As for The Good, The Bad & The Queen, Danger Mouse realizes it isn’t a one-listen album—“but it’ll get you eventually,” he promises. “I listen to that record more than any record I’ve ever worked on. The melodies just really get me.”

CEE-NOTES
One of most subtly beguiling aspects of “Crazy” is Danger Mouse’s use of a sample from an old Italian film soundtrack, one of several that appear on St. Elsewhere, along with some original string charts created by young Italian composer Daniel Luppi specifically for the project. “Italian film music was some of the first stuff I got into,” he points out.

While “Crazy” stands as the ultimate example of the Danger Mouse approach, it wasn’t a premeditated hit. “Cee-Lo almost didn’t sing on it because somebody else almost had that song,” DM admits. “The chord change after the chorus was the only thing that wasn’t in the original. When I played that change on the piano, it didn’t sound as good as when I used the Italian film sample and pitched it up; it sounded so odd but beautiful. So I thought that if Cee-Lo could sing it with a counter melody over that, it could be amazing.”

DM played the finished track for Cee-Lo during a two-week block of recording and winnowing in Atlanta. “When I heard it,” the singer recalls, “I said, ‘Oh, my. What is that, and why was it not the first thing you played me?’ He told me he had played it for people before, and they liked the beat, but no one could rhyme over it. So we put it on repeat, and for several hours it played in the background, and the words came really naturally. The production made it a lot easier for me; I could just not help but feel. I said, ‘I think I got somethin’, and I went into the vocal booth and sang it. He goes, ‘Hmmm. That’s cool. What else you got?’ That’s how casual it was to begin with.

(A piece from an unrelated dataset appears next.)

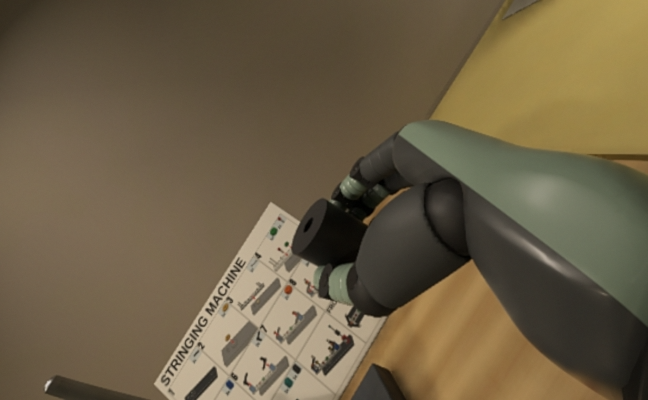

“We balance each other out,” Cee-Lo adds. “I’ve described Danger as the picket fence around my garden of wildflowers—only to be contained momentarily.”

ON DECK
Coming up next for Danger Mouse are an as-yet-unnamed collaboration with Luppi—the sound beds for which they recently recorded in Rome—and a full album with Linkous with the working title Curse of the Danger Horse. Says Linkous, “I would like to bring the real pop aspect of whatever I do to his appreciation for The Beatles and the production style of hip-hop music. That’s what our future together holds, I think.”

Neither of these works in progress would seem to be about coming up with another “Crazy.” But you never know with Danger Mouse. “I don’t go in with the intention of getting a hit,” he explains, “and if it’s not there, I don’t try to make it happen. But if I hear something that could be a hit, I’ll jump on it.”

As he continues to lay it out in his intensively thoughtful manner, the waiter reappears, pitcher in hand. Danger Mouse points to the empty glass in front of him. “Now,” he says, another smile flashing briefly in his eyes.